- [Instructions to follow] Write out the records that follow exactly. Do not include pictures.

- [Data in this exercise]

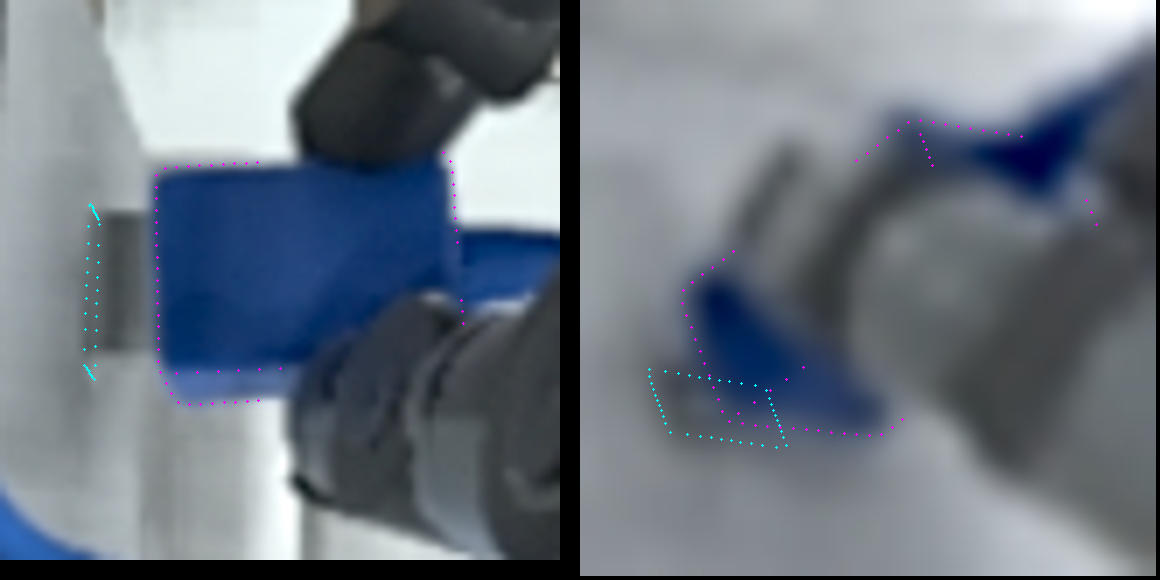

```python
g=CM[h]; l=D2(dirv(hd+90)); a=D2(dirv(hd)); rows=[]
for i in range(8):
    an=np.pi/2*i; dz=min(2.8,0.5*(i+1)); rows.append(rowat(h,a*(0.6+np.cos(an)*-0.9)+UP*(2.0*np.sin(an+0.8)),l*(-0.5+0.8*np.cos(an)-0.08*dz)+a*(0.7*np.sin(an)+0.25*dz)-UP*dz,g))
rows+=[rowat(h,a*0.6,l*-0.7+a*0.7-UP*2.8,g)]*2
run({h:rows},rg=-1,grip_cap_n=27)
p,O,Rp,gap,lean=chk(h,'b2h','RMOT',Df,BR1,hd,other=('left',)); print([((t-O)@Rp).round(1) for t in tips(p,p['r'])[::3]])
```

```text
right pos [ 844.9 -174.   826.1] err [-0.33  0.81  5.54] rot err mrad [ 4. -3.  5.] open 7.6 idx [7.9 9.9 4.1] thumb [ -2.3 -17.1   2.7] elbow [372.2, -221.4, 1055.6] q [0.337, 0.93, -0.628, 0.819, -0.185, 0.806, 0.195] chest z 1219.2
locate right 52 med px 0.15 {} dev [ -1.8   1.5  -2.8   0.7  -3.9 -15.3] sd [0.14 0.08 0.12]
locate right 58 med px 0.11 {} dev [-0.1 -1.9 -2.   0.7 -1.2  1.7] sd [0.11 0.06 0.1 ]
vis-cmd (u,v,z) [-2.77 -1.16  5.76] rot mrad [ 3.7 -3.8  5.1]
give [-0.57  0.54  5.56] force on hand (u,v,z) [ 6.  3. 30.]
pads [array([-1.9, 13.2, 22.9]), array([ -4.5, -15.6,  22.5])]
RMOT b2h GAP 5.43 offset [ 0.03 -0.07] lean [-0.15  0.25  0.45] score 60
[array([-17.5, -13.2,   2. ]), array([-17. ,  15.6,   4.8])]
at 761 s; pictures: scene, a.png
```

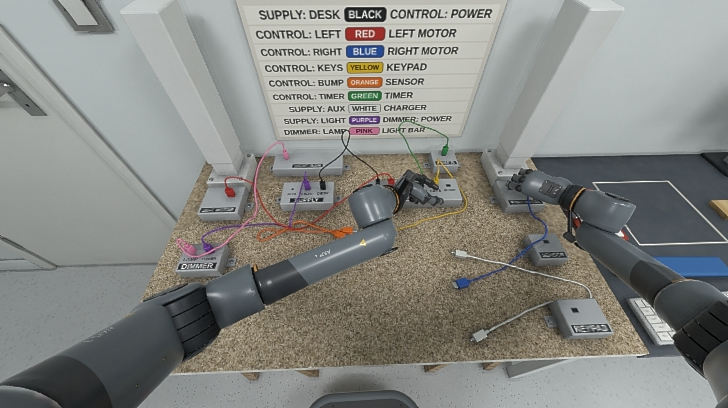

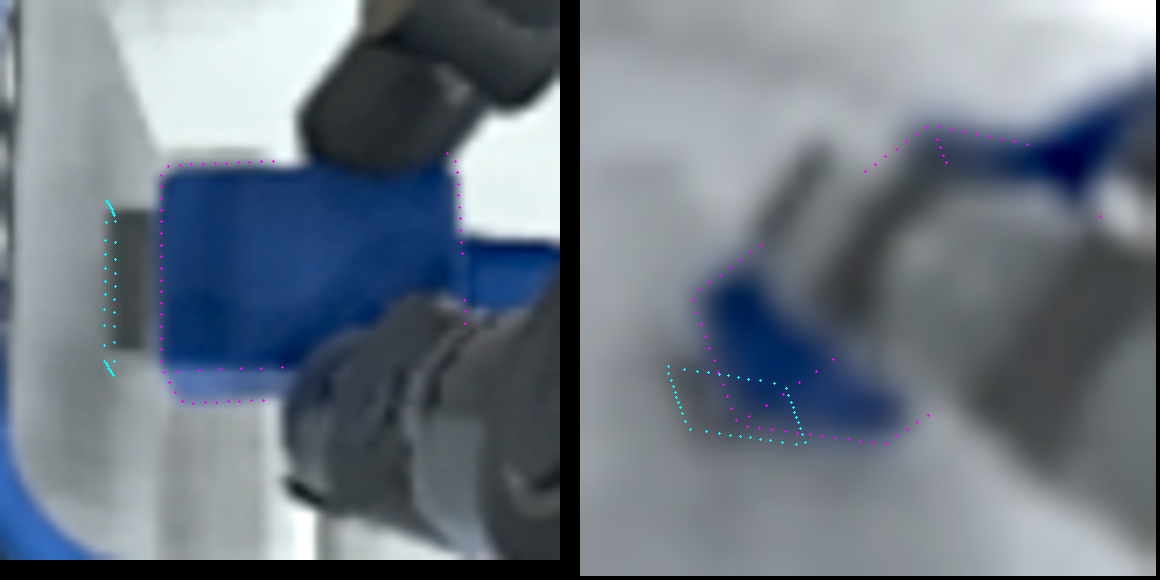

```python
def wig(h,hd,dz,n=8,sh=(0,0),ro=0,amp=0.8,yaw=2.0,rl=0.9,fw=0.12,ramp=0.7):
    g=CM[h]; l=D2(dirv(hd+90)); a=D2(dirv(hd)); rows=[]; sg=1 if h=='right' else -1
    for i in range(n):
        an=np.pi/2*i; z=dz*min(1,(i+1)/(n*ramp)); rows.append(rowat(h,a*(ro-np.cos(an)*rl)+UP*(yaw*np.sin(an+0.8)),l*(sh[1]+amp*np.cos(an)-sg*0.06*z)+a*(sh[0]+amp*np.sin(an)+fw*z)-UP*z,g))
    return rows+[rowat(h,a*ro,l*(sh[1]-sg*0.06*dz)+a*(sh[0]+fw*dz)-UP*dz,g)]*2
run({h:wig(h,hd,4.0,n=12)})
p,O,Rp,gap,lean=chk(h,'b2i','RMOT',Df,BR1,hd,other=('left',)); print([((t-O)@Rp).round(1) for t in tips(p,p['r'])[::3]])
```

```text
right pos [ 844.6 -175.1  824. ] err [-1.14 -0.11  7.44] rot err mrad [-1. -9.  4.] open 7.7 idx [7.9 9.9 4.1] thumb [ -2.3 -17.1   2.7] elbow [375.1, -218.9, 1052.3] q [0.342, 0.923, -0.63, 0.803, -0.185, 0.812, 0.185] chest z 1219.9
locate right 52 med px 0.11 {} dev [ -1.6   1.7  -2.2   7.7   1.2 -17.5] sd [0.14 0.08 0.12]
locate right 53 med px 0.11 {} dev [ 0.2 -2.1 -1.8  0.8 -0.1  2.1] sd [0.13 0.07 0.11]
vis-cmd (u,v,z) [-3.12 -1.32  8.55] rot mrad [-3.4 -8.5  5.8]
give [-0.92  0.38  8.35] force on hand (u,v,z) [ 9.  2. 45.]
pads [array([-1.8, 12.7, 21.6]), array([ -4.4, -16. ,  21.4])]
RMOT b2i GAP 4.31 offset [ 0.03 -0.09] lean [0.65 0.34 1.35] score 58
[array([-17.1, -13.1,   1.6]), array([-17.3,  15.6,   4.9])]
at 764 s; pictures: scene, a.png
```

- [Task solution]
```python
g=CM[h]; l=D2(dirv(hd+90)); a=D2(dirv(hd)); rows=[]
for i in range(8):
    an=np.pi/2*i; dz=min(2.8,0.5*(i+1)); rows.append(rowat(h,a*(0.6+np.cos(an)*-0.9)+UP*(2.0*np.sin(an+0.8)),l*(-0.5+0.8*np.cos(an)-0.08*dz)+a*(0.7*np.sin(an)+0.25*dz)-UP*dz,g))
rows+=[rowat(h,a*0.6,l*-0.7+a*0.7-UP*2.8,g)]*2
run({h:rows},rg=-1,grip_cap_n=27)
p,O,Rp,gap,lean=chk(h,'b2h','RMOT',Df,BR1,hd,other=('left',)); print([((t-O)@Rp).round(1) for t in tips(p,p['r'])[::3]])
```

```text
right pos [ 844.9 -174.   826.1] err [-0.33  0.81  5.54] rot err mrad [ 4. -3.  5.] open 7.6 idx [7.9 9.9 4.1] thumb [ -2.3 -17.1   2.7] elbow [372.2, -221.4, 1055.6] q [0.337, 0.93, -0.628, 0.819, -0.185, 0.806, 0.195] chest z 1219.2
locate right 52 med px 0.15 {} dev [ -1.8   1.5  -2.8   0.7  -3.9 -15.3] sd [0.14 0.08 0.12]
locate right 58 med px 0.11 {} dev [-0.1 -1.9 -2.   0.7 -1.2  1.7] sd [0.11 0.06 0.1 ]
vis-cmd (u,v,z) [-2.77 -1.16  5.76] rot mrad [ 3.7 -3.8  5.1]
give [-0.57  0.54  5.56] force on hand (u,v,z) [ 6.  3. 30.]
pads [array([-1.9, 13.2, 22.9]), array([ -4.5, -15.6,  22.5])]
RMOT b2h GAP 5.43 offset [ 0.03 -0.07] lean [-0.15  0.25  0.45] score 60
[array([-17.5, -13.2,   2. ]), array([-17. ,  15.6,   4.8])]
at 761 s; pictures: scene, a.png
```



```python
def wig(h,hd,dz,n=8,sh=(0,0),ro=0,amp=0.8,yaw=2.0,rl=0.9,fw=0.12,ramp=0.7):
    g=CM[h]; l=D2(dirv(hd+90)); a=D2(dirv(hd)); rows=[]; sg=1 if h=='right' else -1
    for i in range(n):
        an=np.pi/2*i; z=dz*min(1,(i+1)/(n*ramp)); rows.append(rowat(h,a*(ro-np.cos(an)*rl)+UP*(yaw*np.sin(an+0.8)),l*(sh[1]+amp*np.cos(an)-sg*0.06*z)+a*(sh[0]+amp*np.sin(an)+fw*z)-UP*z,g))
    return rows+[rowat(h,a*ro,l*(sh[1]-sg*0.06*dz)+a*(sh[0]+fw*dz)-UP*dz,g)]*2
run({h:wig(h,hd,4.0,n=12)})
p,O,Rp,gap,lean=chk(h,'b2i','RMOT',Df,BR1,hd,other=('left',)); print([((t-O)@Rp).round(1) for t in tips(p,p['r'])[::3]])
```

```text
right pos [ 844.6 -175.1  824. ] err [-1.14 -0.11  7.44] rot err mrad [-1. -9.  4.] open 7.7 idx [7.9 9.9 4.1] thumb [ -2.3 -17.1   2.7] elbow [375.1, -218.9, 1052.3] q [0.342, 0.923, -0.63, 0.803, -0.185, 0.812, 0.185] chest z 1219.9
locate right 52 med px 0.11 {} dev [ -1.6   1.7  -2.2   7.7   1.2 -17.5] sd [0.14 0.08 0.12]
locate right 53 med px 0.11 {} dev [ 0.2 -2.1 -1.8  0.8 -0.1  2.1] sd [0.13 0.07 0.11]
vis-cmd (u,v,z) [-3.12 -1.32  8.55] rot mrad [-3.4 -8.5  5.8]
give [-0.92  0.38  8.35] force on hand (u,v,z) [ 9.  2. 45.]
pads [array([-1.8, 12.7, 21.6]), array([ -4.4, -16. ,  21.4])]
RMOT b2i GAP 4.31 offset [ 0.03 -0.09] lean [0.65 0.34 1.35] score 58
[array([-17.1, -13.1,   1.6]), array([-17.3,  15.6,   4.9])]
at 764 s; pictures: scene, a.png
```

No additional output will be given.